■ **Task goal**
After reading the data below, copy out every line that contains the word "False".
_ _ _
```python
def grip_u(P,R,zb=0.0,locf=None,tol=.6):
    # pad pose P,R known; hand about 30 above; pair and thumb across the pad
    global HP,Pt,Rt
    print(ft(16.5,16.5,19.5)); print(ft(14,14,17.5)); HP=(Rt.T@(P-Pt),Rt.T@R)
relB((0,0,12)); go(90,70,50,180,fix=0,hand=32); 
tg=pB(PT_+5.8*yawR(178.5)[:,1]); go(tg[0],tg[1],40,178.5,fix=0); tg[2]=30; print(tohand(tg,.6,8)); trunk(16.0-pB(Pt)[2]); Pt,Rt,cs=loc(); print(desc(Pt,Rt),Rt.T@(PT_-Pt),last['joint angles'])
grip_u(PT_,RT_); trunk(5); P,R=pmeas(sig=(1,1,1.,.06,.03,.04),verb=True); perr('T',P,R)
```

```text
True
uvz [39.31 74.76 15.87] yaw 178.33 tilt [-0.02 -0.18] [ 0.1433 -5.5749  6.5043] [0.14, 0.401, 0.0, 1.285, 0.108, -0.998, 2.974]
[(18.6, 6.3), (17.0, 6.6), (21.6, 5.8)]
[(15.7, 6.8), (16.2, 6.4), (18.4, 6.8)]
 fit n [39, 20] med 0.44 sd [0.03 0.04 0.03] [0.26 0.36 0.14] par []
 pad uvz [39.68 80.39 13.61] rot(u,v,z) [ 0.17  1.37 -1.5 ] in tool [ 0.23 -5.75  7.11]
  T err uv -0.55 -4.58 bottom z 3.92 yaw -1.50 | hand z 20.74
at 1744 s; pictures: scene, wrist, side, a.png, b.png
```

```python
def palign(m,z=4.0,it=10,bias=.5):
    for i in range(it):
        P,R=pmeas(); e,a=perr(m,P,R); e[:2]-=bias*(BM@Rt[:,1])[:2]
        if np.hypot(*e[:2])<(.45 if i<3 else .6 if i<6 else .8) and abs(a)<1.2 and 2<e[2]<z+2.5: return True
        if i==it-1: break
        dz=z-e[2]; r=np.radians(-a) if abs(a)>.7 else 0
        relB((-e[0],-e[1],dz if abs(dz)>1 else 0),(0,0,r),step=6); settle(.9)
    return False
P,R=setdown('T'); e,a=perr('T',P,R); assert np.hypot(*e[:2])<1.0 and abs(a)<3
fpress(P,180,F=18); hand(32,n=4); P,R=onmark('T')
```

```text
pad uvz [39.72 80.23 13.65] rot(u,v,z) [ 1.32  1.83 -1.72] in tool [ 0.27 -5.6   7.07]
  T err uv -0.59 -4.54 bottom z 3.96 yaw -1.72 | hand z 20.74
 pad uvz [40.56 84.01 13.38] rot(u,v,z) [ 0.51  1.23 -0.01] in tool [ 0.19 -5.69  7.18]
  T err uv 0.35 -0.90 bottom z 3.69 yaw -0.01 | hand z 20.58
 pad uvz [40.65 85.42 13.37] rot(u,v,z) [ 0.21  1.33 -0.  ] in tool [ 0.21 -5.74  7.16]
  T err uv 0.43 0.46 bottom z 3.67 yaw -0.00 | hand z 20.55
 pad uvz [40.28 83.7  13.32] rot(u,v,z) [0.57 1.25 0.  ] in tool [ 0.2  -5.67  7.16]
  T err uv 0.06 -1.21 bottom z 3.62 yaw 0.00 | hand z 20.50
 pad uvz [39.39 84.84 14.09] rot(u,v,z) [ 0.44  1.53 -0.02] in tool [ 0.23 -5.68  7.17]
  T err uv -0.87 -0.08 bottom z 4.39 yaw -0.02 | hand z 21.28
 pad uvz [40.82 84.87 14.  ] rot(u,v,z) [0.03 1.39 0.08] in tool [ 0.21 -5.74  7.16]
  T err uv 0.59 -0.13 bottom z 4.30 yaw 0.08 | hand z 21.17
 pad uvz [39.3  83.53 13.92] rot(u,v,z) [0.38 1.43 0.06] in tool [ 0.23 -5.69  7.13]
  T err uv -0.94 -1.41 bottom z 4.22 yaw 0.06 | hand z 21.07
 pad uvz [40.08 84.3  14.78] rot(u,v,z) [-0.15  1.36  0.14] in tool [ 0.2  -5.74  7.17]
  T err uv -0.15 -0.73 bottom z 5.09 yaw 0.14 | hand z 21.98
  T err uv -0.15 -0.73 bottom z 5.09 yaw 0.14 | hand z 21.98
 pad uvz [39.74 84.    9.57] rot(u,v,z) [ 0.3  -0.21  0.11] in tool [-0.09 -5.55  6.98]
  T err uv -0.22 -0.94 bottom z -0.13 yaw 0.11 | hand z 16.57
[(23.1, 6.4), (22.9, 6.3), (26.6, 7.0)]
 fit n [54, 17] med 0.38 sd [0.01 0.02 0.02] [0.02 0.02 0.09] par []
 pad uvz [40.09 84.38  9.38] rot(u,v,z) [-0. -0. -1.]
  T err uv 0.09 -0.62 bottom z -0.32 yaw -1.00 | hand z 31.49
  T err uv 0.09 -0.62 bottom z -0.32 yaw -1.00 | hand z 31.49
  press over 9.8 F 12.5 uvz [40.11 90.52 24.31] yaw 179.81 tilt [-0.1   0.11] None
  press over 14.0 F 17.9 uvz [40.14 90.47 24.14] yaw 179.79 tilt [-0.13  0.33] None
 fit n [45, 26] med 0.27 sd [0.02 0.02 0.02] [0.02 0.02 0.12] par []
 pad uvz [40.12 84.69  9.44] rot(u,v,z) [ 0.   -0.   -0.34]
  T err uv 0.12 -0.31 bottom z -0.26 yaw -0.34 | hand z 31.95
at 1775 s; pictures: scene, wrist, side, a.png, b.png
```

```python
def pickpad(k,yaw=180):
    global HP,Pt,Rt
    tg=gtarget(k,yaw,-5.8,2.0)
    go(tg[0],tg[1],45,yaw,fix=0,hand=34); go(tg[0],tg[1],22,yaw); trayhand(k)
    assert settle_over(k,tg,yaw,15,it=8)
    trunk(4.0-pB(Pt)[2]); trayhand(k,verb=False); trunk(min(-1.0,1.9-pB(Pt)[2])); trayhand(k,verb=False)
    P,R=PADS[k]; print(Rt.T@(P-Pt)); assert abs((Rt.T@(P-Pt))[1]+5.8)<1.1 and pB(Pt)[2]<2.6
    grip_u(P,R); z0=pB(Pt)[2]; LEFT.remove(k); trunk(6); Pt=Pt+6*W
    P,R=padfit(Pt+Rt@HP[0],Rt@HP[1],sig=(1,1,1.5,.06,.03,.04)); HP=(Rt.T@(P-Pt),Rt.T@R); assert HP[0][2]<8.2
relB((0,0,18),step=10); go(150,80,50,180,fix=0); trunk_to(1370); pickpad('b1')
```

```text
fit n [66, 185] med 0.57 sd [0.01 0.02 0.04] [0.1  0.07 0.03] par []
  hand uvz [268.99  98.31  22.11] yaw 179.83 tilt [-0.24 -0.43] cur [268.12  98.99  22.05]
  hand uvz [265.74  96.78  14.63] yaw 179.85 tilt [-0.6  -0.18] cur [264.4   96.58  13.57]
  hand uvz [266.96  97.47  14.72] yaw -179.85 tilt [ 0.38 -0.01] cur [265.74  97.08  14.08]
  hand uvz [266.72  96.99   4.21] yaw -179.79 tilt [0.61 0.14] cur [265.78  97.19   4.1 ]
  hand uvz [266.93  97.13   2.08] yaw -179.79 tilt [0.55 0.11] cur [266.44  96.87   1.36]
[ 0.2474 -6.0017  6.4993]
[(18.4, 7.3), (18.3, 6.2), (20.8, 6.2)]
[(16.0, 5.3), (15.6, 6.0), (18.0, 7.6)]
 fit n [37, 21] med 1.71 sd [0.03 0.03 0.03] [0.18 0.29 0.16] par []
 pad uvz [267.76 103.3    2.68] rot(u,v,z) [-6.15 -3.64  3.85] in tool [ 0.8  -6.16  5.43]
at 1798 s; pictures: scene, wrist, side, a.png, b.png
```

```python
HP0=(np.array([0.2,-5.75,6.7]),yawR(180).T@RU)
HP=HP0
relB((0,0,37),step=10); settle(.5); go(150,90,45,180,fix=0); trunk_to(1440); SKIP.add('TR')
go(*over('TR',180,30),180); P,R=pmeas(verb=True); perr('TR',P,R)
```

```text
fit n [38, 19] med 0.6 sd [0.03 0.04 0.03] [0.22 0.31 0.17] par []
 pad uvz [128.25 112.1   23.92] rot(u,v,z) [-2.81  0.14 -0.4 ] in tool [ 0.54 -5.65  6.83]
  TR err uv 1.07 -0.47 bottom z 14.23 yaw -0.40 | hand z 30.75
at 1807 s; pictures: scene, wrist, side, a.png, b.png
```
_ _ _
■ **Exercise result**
    return False
    trunk(4.0-pB(Pt)[2]); trayhand(k,verb=False); trunk(min(-1.0,1.9-pB(Pt)[2])); trayhand(k,verb=False)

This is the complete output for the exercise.